The autumn was relatively kind to Arsenal. The signing of Aaron Ramsdale from Sheffield United turned out to be one of the most inspired pieces of transfer business of the entire summer, while the continuing emergence of young players such as Emile Smith Rowe and Bukayo Saka offered hope that Arsenal are developing the right sort of young player, and that ‘the process’ was starting to yield results.
With this recent bad run, old insecurities have reared their heads again, but Arteta’s team won the game that they’d been preparing for without their captain, and his latest ruthless decisions might even be interpreted as something of a power play; pour encourager les autres, in case any of Aubameyang’s teammates start getting any ideas of their own. Some might even argue that the curse of the Arsenal captaincy, in which the eventual fate of the club’s previous captains reads like football’s equivalent to the fate of the six wives of Henry VIII, is still in play, all of which begs the question of whether these are forces that Arteta cannot completely control.
But even now Arsenal remain two points off the fourth Champions League spot, in sixth place in the Premier League, and few of the teams around them have been especially brilliant. Manchester United and Spurs have been winning matches and seem to be improving on where they were earlier this season under new managers, but we have yet to see what the summits of this rediscovered ambition might be. West Ham are in a bit of a dip. There’s a gap into which Arsenal could fit themselves. This is not a crisis.
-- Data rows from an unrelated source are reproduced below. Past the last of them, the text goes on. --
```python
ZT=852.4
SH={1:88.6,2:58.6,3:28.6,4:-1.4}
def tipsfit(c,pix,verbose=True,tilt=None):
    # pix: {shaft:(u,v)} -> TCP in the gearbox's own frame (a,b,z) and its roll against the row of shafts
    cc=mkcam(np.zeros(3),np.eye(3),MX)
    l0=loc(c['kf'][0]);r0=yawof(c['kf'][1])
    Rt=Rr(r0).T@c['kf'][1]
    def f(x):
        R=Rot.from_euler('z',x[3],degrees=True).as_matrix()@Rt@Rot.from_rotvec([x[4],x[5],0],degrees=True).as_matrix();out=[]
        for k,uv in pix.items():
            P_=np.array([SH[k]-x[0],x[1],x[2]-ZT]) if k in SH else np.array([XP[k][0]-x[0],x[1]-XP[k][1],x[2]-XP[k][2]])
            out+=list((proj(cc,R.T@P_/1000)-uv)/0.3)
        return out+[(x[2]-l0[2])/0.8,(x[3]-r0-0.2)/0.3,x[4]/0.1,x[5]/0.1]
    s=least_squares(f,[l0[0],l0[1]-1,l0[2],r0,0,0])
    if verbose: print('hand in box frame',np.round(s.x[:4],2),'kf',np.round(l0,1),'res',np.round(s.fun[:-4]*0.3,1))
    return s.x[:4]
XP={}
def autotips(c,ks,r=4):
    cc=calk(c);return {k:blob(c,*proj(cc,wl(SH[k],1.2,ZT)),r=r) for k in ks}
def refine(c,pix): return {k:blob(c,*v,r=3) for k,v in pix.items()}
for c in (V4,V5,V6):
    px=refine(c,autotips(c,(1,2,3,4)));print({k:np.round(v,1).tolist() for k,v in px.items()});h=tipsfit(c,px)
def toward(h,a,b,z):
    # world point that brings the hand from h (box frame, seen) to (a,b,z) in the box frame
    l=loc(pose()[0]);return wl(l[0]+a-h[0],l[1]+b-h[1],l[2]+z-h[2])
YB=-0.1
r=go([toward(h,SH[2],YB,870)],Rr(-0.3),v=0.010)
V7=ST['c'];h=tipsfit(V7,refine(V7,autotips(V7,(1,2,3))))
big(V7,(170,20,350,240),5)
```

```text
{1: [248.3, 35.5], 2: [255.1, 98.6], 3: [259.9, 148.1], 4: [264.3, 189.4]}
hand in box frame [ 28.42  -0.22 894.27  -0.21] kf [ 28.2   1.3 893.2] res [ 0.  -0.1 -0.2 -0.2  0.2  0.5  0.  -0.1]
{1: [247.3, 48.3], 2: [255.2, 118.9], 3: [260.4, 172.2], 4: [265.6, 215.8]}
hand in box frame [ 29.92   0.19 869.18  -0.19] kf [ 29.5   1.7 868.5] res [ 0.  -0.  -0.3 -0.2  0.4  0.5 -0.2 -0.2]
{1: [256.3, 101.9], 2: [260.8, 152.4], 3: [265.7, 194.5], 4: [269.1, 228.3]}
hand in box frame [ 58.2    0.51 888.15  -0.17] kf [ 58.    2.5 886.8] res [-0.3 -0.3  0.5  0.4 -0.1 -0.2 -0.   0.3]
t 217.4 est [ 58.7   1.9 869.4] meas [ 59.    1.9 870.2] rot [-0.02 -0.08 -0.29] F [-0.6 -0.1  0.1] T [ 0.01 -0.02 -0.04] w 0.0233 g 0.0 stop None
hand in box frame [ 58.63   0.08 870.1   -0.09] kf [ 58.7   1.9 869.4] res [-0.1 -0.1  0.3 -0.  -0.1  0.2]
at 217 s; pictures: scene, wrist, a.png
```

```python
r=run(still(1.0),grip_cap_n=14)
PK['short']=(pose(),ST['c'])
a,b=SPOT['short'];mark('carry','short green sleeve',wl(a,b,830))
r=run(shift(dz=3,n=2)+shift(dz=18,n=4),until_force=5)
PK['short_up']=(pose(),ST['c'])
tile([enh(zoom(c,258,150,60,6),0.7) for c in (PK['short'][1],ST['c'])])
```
It would be overstating things to say that Arsenal had ‘cracked it’ with their unbeaten run, but they had made solid progress, and without quite descending to the cracked badge histrionics of sacking their manager. There’s nothing to suggest that the club have treated Pierre-Emerick Aubameyang in any way badly, and while the matter of how a club captain ended up in this position for any length of time doesn’t reflect brilliantly on Arsenal’s structure, they’re probably the innocent party in this case, faced with a distraction they could well do without.